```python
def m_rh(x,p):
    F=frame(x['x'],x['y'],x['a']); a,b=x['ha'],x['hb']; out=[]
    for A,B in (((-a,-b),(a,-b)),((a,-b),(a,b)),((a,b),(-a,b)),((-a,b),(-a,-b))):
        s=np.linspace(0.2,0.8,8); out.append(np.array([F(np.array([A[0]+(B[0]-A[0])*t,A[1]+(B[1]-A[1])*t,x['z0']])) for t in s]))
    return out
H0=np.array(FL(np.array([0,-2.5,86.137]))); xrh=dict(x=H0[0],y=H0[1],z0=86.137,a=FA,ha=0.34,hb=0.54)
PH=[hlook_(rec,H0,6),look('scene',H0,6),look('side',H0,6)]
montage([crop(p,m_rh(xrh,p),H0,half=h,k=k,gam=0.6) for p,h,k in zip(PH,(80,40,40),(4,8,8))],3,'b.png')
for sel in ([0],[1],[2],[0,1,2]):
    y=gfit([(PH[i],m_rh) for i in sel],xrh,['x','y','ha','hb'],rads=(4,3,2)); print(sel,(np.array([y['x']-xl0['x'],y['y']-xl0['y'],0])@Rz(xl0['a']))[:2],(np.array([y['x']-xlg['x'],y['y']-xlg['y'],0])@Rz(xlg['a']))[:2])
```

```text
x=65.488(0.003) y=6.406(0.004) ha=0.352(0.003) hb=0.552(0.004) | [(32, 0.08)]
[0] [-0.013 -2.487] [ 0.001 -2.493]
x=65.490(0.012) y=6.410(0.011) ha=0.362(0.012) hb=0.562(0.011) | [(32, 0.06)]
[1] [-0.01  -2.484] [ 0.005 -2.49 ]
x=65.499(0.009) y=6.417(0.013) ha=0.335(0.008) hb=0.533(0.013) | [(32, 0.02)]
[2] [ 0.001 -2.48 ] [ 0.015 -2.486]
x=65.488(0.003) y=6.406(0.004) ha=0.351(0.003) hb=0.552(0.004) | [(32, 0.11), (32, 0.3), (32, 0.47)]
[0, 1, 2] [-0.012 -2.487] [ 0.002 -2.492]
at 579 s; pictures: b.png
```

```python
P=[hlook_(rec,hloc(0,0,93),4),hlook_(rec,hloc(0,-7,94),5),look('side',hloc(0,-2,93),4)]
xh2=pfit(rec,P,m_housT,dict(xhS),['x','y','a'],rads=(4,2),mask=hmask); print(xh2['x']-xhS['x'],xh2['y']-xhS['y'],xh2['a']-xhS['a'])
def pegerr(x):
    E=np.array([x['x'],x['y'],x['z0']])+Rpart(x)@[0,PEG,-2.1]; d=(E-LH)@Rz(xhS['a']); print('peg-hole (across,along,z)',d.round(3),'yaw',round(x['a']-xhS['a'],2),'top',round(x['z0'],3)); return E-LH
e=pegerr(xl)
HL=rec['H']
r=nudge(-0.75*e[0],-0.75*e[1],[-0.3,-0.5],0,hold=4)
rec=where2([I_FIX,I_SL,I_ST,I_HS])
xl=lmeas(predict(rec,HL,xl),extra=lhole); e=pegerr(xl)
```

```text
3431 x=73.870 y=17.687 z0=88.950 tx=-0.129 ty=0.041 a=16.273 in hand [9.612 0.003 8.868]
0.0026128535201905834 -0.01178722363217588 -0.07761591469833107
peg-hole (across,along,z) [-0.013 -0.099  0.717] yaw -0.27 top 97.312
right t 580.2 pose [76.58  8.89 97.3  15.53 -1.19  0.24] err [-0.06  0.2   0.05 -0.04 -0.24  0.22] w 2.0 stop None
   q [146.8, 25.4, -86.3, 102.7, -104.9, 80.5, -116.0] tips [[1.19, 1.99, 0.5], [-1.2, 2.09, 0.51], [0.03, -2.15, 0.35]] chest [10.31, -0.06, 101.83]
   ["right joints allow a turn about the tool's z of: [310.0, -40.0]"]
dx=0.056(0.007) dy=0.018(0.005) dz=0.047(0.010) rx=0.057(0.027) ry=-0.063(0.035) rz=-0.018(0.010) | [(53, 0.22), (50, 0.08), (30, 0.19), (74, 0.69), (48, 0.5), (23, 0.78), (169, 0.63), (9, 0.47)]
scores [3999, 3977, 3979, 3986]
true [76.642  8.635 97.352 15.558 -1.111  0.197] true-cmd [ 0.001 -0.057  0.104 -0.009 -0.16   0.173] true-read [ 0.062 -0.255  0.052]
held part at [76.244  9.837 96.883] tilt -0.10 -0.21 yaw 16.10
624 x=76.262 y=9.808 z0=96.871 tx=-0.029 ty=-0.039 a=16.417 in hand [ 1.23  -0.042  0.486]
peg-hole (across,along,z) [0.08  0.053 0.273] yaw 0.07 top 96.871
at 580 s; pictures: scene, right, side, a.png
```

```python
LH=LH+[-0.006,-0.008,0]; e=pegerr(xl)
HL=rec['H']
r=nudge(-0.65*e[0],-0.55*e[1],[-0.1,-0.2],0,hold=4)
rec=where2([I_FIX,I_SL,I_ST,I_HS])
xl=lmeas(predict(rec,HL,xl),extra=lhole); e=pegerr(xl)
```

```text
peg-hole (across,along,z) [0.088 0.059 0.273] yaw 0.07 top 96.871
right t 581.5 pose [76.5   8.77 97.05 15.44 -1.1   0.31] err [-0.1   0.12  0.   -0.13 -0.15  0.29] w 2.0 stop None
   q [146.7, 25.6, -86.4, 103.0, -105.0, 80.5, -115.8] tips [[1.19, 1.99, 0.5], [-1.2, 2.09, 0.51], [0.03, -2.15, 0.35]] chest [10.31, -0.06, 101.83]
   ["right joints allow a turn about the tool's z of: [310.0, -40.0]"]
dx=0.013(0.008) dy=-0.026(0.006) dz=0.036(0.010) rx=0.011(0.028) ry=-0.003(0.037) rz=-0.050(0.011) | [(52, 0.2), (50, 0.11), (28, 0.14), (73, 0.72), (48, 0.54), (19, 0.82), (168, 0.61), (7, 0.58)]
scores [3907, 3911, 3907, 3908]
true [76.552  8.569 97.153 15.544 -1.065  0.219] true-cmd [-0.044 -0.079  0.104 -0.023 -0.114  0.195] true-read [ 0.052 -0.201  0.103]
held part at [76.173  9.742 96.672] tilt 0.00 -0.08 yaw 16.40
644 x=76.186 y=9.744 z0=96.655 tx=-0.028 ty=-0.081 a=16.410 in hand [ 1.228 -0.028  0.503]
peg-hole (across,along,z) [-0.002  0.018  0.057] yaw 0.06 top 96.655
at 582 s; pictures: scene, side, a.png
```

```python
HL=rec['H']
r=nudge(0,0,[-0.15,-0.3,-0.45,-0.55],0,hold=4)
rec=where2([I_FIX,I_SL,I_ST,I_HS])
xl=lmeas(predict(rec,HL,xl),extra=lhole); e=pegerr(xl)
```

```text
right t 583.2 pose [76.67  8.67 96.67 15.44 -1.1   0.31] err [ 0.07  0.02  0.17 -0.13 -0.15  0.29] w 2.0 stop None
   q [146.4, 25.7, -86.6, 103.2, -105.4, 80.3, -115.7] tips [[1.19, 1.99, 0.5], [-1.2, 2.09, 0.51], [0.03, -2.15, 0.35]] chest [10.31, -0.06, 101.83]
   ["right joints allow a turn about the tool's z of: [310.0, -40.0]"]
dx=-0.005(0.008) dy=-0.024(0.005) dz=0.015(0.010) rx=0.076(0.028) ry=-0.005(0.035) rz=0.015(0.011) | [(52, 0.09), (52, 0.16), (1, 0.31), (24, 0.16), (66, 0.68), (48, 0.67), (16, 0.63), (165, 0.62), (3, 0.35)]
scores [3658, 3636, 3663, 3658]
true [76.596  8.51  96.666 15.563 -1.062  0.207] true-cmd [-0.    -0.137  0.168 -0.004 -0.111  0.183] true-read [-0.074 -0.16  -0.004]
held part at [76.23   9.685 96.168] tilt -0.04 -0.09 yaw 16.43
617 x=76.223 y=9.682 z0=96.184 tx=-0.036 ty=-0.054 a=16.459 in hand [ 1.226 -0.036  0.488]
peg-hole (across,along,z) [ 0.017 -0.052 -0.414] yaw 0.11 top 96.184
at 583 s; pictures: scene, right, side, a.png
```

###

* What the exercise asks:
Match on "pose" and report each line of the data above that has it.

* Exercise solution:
right t 580.2 pose [76.58  8.89 97.3  15.53 -1.19  0.24] err [-0.06  0.2   0.05 -0.04 -0.24  0.22] w 2.0 stop None
right t 581.5 pose [76.5   8.77 97.05 15.44 -1.1   0.31] err [-0.1   0.12  0.   -0.13 -0.15  0.29] w 2.0 stop None
right t 583.2 pose [76.67  8.67 96.67 15.44 -1.1   0.31] err [ 0.07  0.02  0.17 -0.13 -0.15  0.29] w 2.0 stop None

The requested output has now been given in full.